A corrected version of Dimitar Kazakov's paper Unsupervised Learning of Naive Morphology with Genetic Algorithms has replaced the old version which lacked all letters with diacritics. Especially when you have already downloaded the paper, you are invited to download the new postscript version directly by clicking here.


Table of Contents



Abstracts


Walter Daelemans (Tilburg University, The Netherlands), Antal van den Bosch, and Ton Weijters (Universiteit Maastricht, The Netherlands)
Empirical Learning of Natural Language Processing Tasks
pages 1-10

Language learning has thus far not been a hot application for machine-learning (ML) research. This limited attention for work on empirical learning of language knowledge and behaviour from text and speech data seems unjustified. After all, it is becoming apparent that empirical learning of Natural Language Processing (NLP) can alleviate NLP's all-time main problem, viz. the knowledge acquisition bottleneck: empirical ML methods such as rule induction, top down induction of decision trees, lazy learning, inductive logic programming, and some types of neural network learning, seem to be excellently suited to automatically induce exactly that knowledge that is hard to gather by hand. In this paper we address the question why NLP is an interesting application for empirical ML, and provide a brief overview of current work in this area.

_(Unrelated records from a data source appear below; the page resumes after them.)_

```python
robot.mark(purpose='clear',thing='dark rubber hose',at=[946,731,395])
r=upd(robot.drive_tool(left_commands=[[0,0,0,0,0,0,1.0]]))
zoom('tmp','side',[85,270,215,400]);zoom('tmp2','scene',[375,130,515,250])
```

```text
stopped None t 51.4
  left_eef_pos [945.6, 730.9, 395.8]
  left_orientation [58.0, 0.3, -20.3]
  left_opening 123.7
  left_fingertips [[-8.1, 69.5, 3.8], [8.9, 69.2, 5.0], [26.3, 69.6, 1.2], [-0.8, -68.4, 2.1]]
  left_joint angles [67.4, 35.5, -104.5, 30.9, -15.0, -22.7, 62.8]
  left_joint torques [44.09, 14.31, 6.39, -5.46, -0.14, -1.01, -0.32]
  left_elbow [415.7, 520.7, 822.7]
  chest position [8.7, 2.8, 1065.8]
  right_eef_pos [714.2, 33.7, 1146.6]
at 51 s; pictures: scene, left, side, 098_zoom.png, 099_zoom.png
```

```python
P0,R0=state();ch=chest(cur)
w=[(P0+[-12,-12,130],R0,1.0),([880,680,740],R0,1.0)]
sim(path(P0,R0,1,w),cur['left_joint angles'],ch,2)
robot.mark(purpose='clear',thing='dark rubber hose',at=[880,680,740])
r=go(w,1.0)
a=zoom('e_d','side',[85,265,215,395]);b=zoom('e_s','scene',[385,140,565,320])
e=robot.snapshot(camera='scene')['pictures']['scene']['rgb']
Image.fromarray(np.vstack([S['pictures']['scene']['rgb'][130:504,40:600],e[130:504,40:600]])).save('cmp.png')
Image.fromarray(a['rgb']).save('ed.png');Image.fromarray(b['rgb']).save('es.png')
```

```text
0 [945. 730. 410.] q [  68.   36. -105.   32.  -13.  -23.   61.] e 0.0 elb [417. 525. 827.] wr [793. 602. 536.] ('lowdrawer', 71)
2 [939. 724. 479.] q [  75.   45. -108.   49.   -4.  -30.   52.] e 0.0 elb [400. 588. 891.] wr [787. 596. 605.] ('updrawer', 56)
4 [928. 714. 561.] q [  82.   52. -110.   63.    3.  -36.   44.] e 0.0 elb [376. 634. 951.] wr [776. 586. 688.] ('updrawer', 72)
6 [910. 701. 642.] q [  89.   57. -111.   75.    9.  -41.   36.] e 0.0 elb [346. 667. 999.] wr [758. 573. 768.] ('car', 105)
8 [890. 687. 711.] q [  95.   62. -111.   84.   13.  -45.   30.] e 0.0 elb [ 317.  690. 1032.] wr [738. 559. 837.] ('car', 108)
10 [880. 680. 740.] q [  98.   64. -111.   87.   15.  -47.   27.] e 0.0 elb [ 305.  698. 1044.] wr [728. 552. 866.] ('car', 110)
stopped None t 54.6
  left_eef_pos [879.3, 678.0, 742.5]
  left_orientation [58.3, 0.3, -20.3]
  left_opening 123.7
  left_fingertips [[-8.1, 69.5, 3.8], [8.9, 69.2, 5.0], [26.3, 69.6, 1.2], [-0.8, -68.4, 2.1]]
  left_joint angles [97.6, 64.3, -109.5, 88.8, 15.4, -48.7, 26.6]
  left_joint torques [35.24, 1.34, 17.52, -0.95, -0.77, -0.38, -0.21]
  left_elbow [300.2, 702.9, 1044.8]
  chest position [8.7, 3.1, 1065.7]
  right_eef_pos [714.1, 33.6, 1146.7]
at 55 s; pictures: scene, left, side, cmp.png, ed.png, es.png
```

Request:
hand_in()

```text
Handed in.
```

Luc Steels (VUB Artificial Intelligence Laboratory, Brussels, Belgium)
Language Learning and Language Contact
pages 11-24

The evolution of language can only be explained when we take a language learning process into account which is necessarily imperfect due to weak data and the limits of induction. Thus language change yields clues on what the learning processes are and conversely hypothesised learning processes should predict possible language changes. This paper considers this issue by studying lexicon formation processes. It is shown how a process for the construction and acquisition of a lexicon in a single agent leads to various dynamical phenomena when applied to a population of agents with varying degrees of contact.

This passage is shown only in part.